Courtesy of Nutrition.Diet News
The creation and marketing of a pill that claims to reverse aging has raised a great amount of controversy. Carol Greider, Ph.D. who was awarded the Nobel Prize for her work with telomeres and telomerase, voiced her concern that there is no overall elongation of all telomeres in studies concerning TA-65. While extremely short telomeres elongate in response to the activator, the same cannot be said about the others since an increase in telomeres of average length does not take place. Therefore, according to Dr. Greider, the TA-65 supplement may not function in exact accordance with the claims of T.A. Sciences (Singer). Dave Woynarowski, M.D. has countered this argument by pointing out that the 2011 Spanish study on TA-65 was done with mice as subjects. The mechanism of aging in mice is different than that in humans; aging in mice is more complex and does not consist of only telomere shortening (Woynarowski).
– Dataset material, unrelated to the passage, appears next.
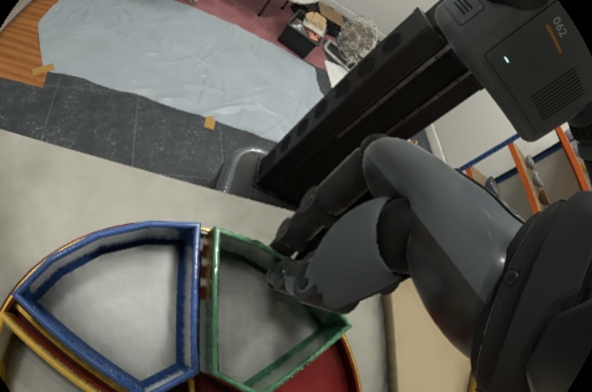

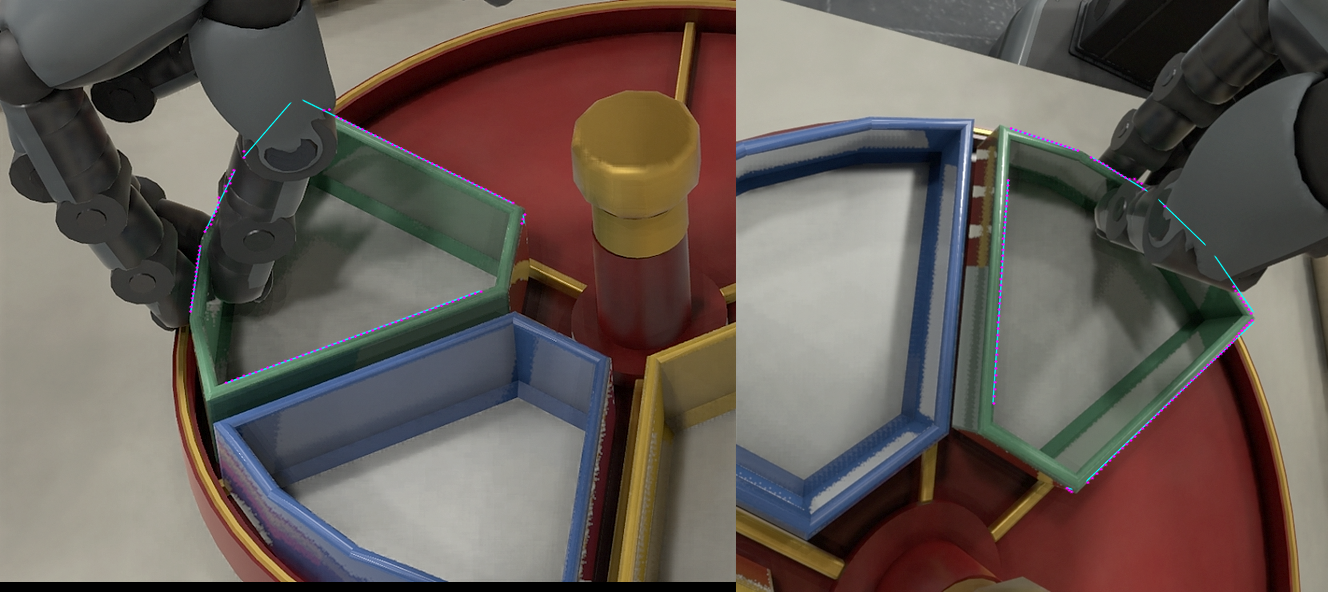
Other professionals in the field of age research bring up another potential issue associated with TA-65: the use of telomerase. Judith Campisi, Ph.D., a scientist at California's Buck Institute for Research on Aging, has brought up the topic of cancer and its link to telomerase. According to her, it cannot be overlooked that the mice given TA-65 did develop liver cancer, even though the incidences did not reach statistical significance (Singer). William Andrews, Ph.D., chief executive officer of Sierra Sciences, LLC shares Campisi's concerns, noting that telomere elongation could possibly extend the life of cancerous cells that would typically die in the absence of TA-65. However, Andrews has also pointed out that telomerase activation by TA-65 could maintain immune cells and allow them to fight cancerous cells (Kendrick).
According to Andrews, deciding whether to take TA-65 or not is a gut decision rather than one concerning the mind. He believes that the positive outcomes promised by the pill far outweigh the negative effects that it might cause (Kendrick). However, research has found that making a comprehensive lifestyle change in terms of diet, exercise, and stress reduction habits leads to increased telomerase activity in a more natural manner and thereby produces similar results. In a study conducted by researchers at the University of California, San Francisco, a group of 30 men with low-risk prostate cancer were enrolled in a comprehensive lifestyle modification program. For 3 months, they consumed a low fat diet rich in fruits, vegetables, unrefined grains, and legumes, participated in moderate aerobic exercise and practiced relaxation techniques such as yoga, stretching, and meditation. At the end of the program, their telomerase activity was measured. The results of this comprehensive lifestyle change included a significant increase in telomerase activity, a drop in low density lipoprotein (LDL) cholesterol levels, and a decrease in psychological distress (Ornish et al, 2008). As a result of this program, the subjects of the study emerged as healthier, more relaxed individuals. Therefore, TA-65 is not the only method of increasing telomerase activity and improving overall health; natural lifestyle modifications have a similar effect and are significantly less expensive.
Despite the controversy surrounding TA-65, it must be acknowledged that its discovery denotes a great stride in the field of aging research. Future research and clinical trials concerning this anti-aging compound have the ability to elucidate its properties and implementations. Therefore, TA-65 promises to be of great use in the future.